COPYRIGHT(2013) Kirkus Reviews, ALL RIGHTS RESERVED.



Library Journal

February 15, 2013

After Fidel Castro came to power, Sarduy (1937-93) left Cuba to study in Paris, where he remained for the rest of his life. His intellectual influences are French (Genet, Huysmans, Barthes) and his novels (Colibri; Cobra) depict the ordinary in richly sensual language. Originally published in 1990, this work is a phantasmagoria of a lush and sinister long-gone Cuba dancing on the outer fringes of magical realism.
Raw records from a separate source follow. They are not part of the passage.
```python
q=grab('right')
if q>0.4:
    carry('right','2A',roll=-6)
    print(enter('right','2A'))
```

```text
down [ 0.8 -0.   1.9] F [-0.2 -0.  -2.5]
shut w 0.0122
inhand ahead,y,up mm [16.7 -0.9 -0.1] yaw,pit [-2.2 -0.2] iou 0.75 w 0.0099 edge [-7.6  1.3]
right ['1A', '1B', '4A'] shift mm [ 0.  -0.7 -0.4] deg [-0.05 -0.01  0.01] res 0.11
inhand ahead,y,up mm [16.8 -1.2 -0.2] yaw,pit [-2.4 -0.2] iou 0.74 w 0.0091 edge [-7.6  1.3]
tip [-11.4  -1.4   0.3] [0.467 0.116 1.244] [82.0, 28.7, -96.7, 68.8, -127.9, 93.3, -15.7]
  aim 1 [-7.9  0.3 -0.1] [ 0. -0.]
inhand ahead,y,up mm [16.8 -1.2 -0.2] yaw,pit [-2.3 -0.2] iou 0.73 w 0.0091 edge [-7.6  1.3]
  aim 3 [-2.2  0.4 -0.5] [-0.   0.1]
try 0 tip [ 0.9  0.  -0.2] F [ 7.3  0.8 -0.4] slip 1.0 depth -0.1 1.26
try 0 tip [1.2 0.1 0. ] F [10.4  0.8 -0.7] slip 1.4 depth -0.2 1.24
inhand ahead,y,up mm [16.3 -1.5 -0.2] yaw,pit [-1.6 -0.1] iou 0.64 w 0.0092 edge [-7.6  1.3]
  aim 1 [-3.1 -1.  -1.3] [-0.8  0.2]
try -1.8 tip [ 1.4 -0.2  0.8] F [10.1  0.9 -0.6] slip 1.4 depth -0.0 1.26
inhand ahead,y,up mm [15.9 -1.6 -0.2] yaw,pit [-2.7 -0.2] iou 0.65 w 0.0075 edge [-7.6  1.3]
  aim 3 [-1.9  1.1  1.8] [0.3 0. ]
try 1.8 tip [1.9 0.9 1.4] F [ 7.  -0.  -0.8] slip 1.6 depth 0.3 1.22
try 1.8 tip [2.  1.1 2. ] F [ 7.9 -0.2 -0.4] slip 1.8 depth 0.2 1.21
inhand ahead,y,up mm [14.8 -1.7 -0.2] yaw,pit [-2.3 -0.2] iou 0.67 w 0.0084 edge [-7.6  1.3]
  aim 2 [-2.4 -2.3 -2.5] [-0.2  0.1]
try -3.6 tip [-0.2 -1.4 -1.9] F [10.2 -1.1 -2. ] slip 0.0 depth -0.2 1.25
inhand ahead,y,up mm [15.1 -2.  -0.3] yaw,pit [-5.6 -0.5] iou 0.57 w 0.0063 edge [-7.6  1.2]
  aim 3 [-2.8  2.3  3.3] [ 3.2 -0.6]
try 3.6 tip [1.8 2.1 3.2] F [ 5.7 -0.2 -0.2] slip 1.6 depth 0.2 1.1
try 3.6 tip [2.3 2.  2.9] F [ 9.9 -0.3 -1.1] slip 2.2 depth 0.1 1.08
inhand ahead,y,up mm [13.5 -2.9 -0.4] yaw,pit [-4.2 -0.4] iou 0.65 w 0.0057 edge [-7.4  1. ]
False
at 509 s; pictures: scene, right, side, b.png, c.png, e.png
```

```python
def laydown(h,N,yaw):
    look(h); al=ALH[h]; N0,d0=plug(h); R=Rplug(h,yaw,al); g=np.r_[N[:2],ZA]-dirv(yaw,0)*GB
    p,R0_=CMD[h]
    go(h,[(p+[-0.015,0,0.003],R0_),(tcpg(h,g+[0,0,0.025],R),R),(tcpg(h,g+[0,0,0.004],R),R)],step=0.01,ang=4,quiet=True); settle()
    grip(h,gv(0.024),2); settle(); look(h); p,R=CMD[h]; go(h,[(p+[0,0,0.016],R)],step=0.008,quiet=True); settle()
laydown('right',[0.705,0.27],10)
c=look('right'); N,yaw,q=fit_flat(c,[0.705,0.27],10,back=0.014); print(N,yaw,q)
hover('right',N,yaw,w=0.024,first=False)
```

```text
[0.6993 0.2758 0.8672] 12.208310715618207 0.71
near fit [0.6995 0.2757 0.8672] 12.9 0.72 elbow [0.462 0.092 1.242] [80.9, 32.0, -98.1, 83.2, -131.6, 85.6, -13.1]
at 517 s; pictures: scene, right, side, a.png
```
After Firefly, a scrawny kid with a huge head, fakes his death from rat poison, he is treated at the provincial hospital by Doctors Gator and Isidro. Gator the herbalist wears shoes made of his own skin, and his obese partner, Isidro, practices the "Frenchified" art of dissection. Once Firefly escapes their clutches, he falls in love with Ada, a beautiful redhead who attends a charity school. VERDICT Throughout the narrative, readers will find asynchronous references to the brawny cargo of the African slave trade intended to boost Cuba's nascent sugar industry. But plot is subsidiary to language and Sarduy's wondrous manipulation of it makes the experience a rewarding one for those who commit to savoring it.--Jack Shreve, Chicago

Copyright 2013 Library Journal, LLC Used with permission.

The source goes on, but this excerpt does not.